In the following essays, Dillard challenges me to wonder HOW I see by arguing that likely, I see what I expect. She cites author Stewart Edward White who writes about the way of seeing deer: "As soon as you can forget the naturally obvious and construct an artificial obvious, then you will see deer. " In other words, I am one who walks with a camera (from shot to shot) or without one, to allow an internal shutter to open as I see a new way, allowing me to become a true observer.

Dillard takes me with her on her own journey of sometimes seeing the mirage of immortality that gets constructed in between nature's harsh evidence that life is finite. And if I can see the mirage for what it is, I will take her advice when she says: "SPEND the afternoon. You can't take it with you." 

She asks: "What would you do if you had fifteen minutes to live before the bomb went off? Quick: What would you read?"

If I had that newspaper clipping about McDonald, maybe I'd read that. Or the cards my kids have written me over the years. Or nothing at all. And ask indignantly (mainly because I don't know whether I truly hate death), "Why does God hate us?" 

Thursday, September 24, 2020



That the title of this book explains the absurd nature of "solutions" by correlating it with "other problems" invites me in. 

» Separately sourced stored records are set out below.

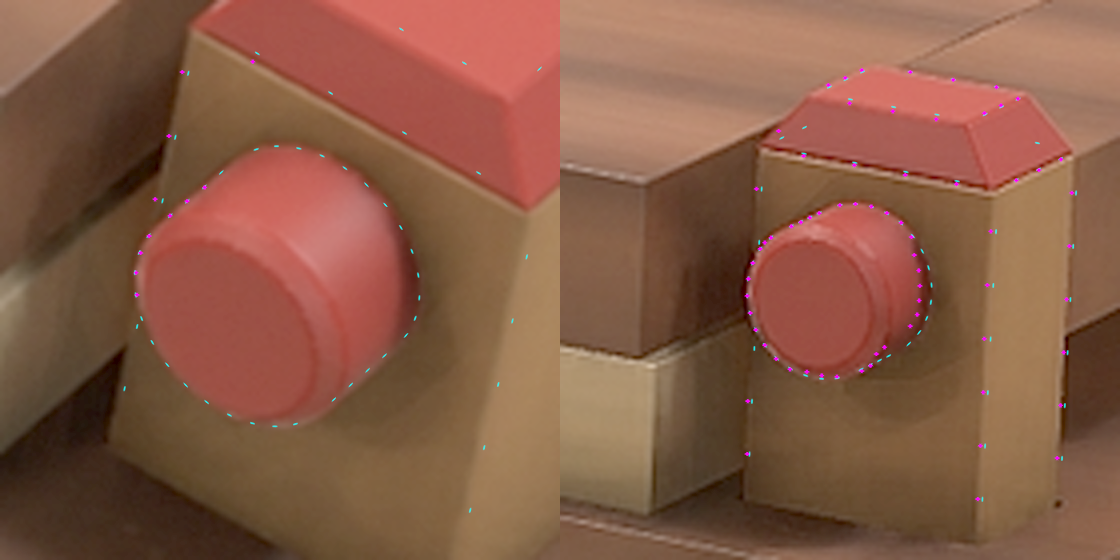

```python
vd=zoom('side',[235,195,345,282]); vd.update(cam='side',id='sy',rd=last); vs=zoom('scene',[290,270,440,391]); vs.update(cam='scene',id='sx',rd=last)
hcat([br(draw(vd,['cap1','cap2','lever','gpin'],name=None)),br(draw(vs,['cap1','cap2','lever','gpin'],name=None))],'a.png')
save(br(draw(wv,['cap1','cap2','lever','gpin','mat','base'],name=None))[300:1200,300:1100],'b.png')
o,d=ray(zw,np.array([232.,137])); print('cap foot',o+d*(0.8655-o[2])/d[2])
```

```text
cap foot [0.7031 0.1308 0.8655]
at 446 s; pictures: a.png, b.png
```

When my brother took his life in 2013, I was feeling a lot of things and I wanted to say a lot of things. Mostly that nothing makes sense and that everything hurts. And when I tried to say those things, unsolicited advice came my way with "solutions" that I wasn't seeking and advice that I wasn't interested in. Turns out the universe is filled with people wanting to make a person who is feeling bad to either feel bad about feeling bad or to stop feeling bad. Like the only feeling worthy of having is a "good" one, or a brave one, or a choose happy one. Thankfully, my therapist at the time wasn't dispensing solutions or advice. He simply was and was helping me be.

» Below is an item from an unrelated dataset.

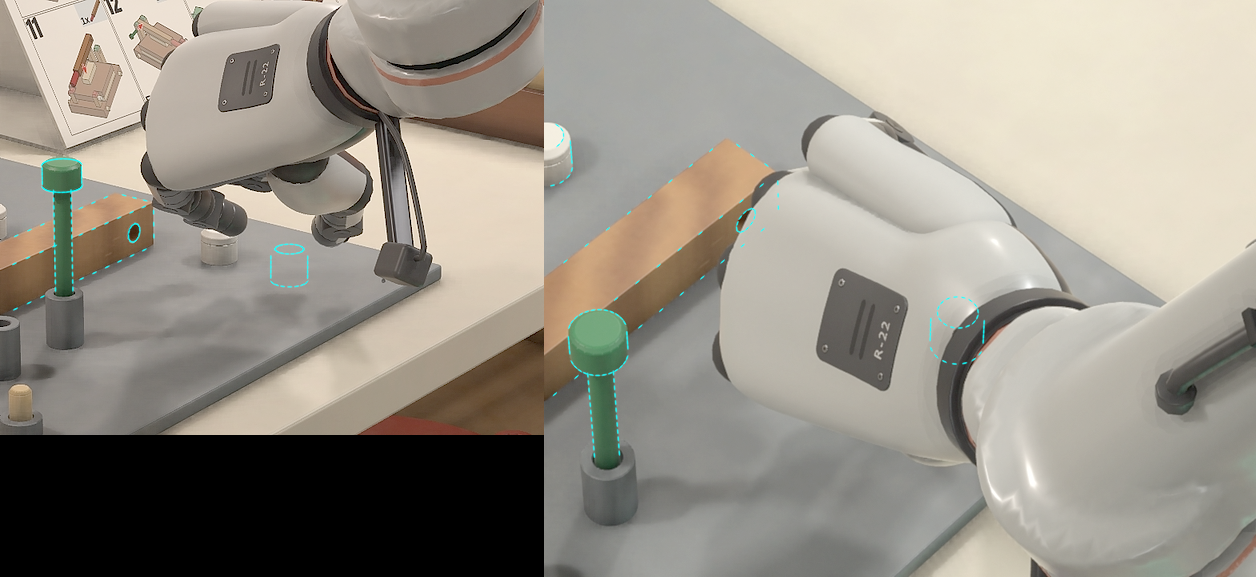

In Chapter 10 of SOLUTIONS and OTHER PROBLEMS by Allie Brosh, we learn that Allie has also experienced heartbreaking loss. Her sister. Through her drawings and words, Brosh explains the sensation of the bad feelings that you want to explain to the world in such a grim situation. She does this in the most brutally untidy and most dignified way I've ever read.

Yesterday, I tuned into a zoom call where Brosh was interviewed by Marc Maron about this new book. It was lovely. When asked about her favorite comedians, she said that Dave Chapelle's optimism is one she can get behind, noting that Chapelle doesn't cover up the pointlessness and hurt to have the audience only notice the balloons and rainbows. She also stated a discomfort in the idea of advising anyone about anything, but prefers to be an "open source" for anyone who wants to observe how she is going through it. I realize that the most significant influencers in my life don't come at me with unsolicited solutions and advice. Rather, they live and open up the way they live, in case I want to observe it. And sometimes, I derive something helpful from the observation if it comes into view.

That's what this book is. It is an open source where I get to observe stories that allow me to strongly identify, that make me feel that Brosh is weird, that I'm weird, that life is weird, and sometimes, there are balloons.

If HYPERBOLE AND A HALF (Brosh's first book) is about coping with depression, SOLUTIONS and OTHER PROBLEMS is about coping with loss. I'm grateful for both.